(Photo: ANP). On 7 July 2017, the Supreme Court ruled in the field of music law and copyright, in the case between music publisher Nanada Music and the members of the band Golden Earring. The judgment is important for the music industry, because it decided under what conditions music publishing contracts can be terminated.

Nanada Music, the music publisher established in 1968 by Willem van Kooten, is the publisher of a part of the repertoire of Golden Earring. In the proceedings the Supreme Court had to decide whether the band members have validly terminated the publishing contracts with Nanada. The band members are of the opinion that the contracts can be terminated even without reason. Nanada takes the view that this is not possible because the contracts were concluded for the duration of the copyright and Nanada has always made sufficient efforts to exploit the songs. The Supreme Court was therefore asked whether the music publishing agreements can be terminated and under what conditions.  

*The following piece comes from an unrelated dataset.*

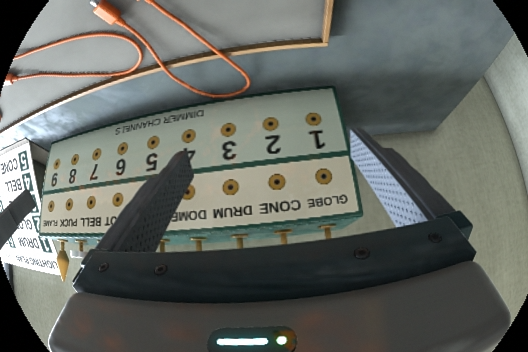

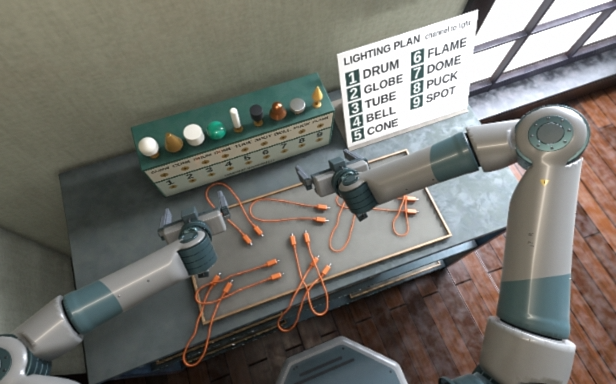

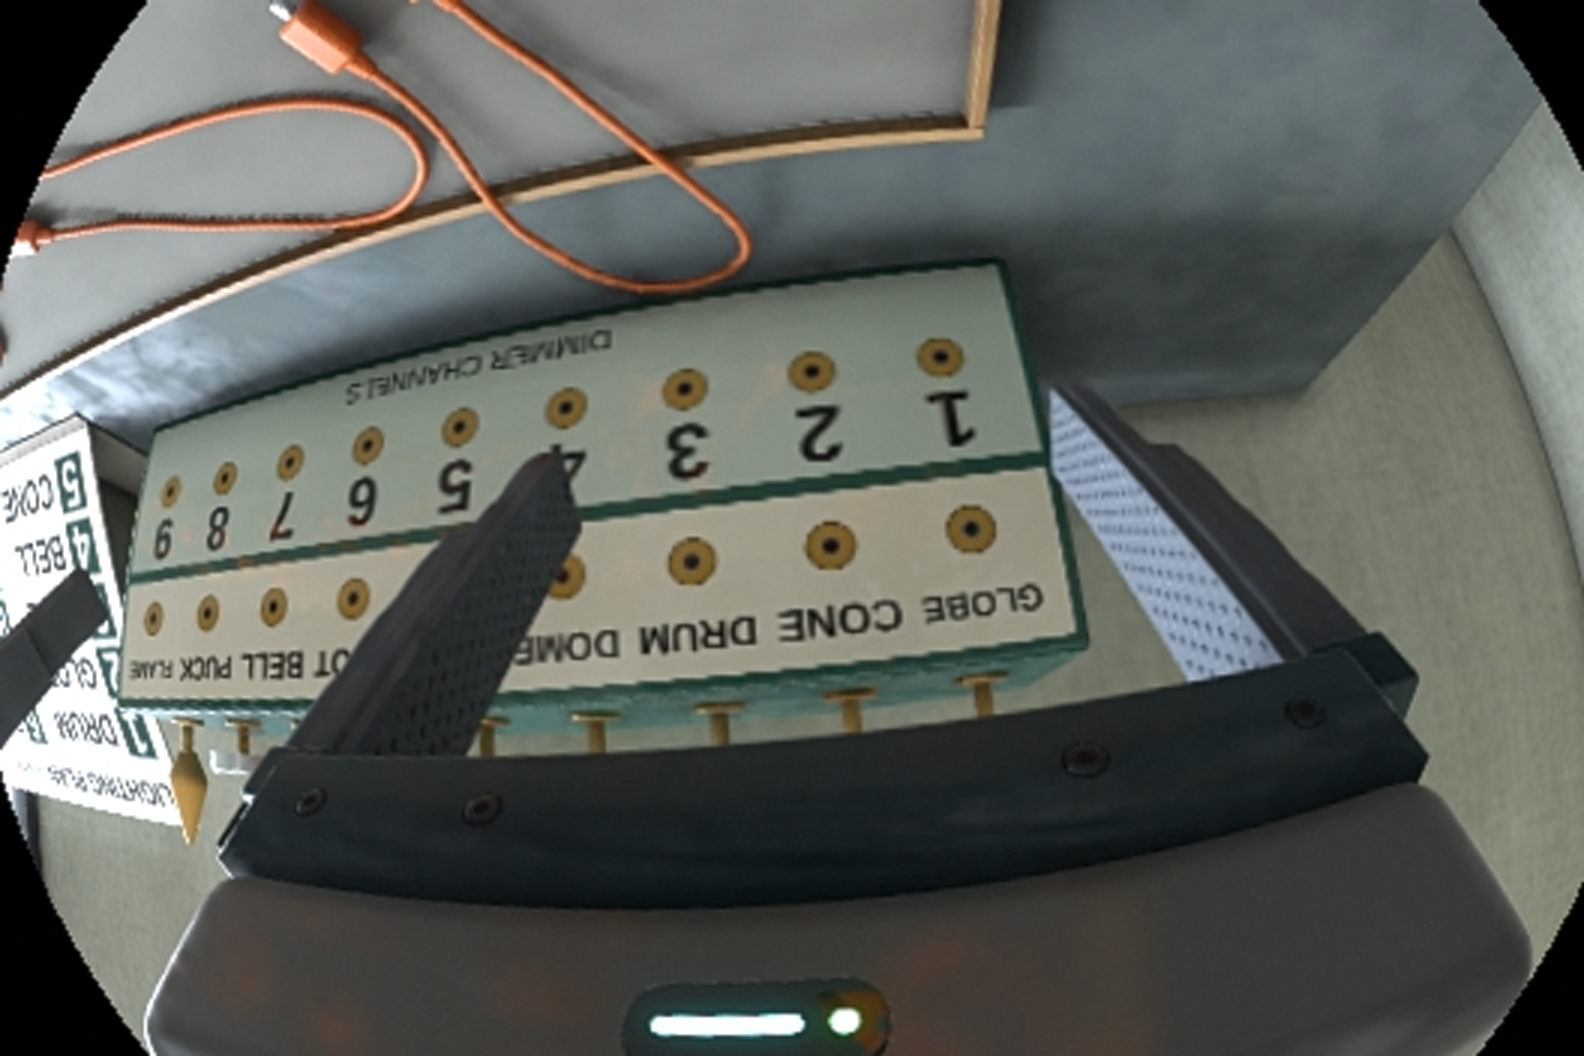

The Supreme Court is of the opinion that publishing contracts cannot be terminated by the author just like that, but in principle only if there is a ‘sufficiently compelling reason’ for doing so. The right of dissolution arises only after the author has given the publisher a reasonable period of time to exploit the work to a sufficient extent and there is no exploitation within this period. The Supreme Court explicitly recognises the importance of investments by music publishers. If publishing contracts can be terminated at any desired moment, the publisher will be less (quickly) willing to make these investments.

Bergh Stoop & Sanders is acting for music publisher Nanada Music in this case.